- Presented on: 27 March 2021
- Site: Film City, Mumbai
- Hosted by: Rajkummar Rao; Riteish Deshmukh;
- Organized by: The Times Group
- Official website: Filmfare Awards 2021

Highlights
- Best Film: Thappad
- Critics Award for Best Film: Eeb Allay Ooo!
- Most awards: Thappad (7)
- Most nominations: Ludo (16)

Television coverage
- Network: Colors TV

= 66th Filmfare Awards =

2021 awards for Hindi cinema

The 66th Filmfare Awards ceremony, presented by The Times Group, honored the best Indian Hindi-language films of 2020.

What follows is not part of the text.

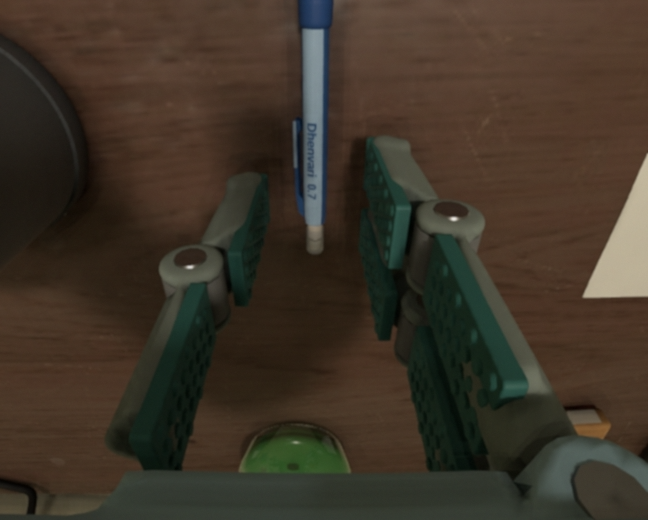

Ludo led the ceremony with 16 nominations each, followed by Thappad with 15 nominations, and Gulabo Sitabo and Tanhaji with 13 nominations each.

Thappad won 7 awards, including Best Film and Best Actress (for Taapsee Pannu), thus becoming the most-awarded film at the ceremony.

Pankaj Tripathi received dual nominations for Best Supporting Actor for his performances in Gunjan Saxena: The Kargil Girl and Ludo, but lost to Saif Ali Khan who the award for Tanhaji.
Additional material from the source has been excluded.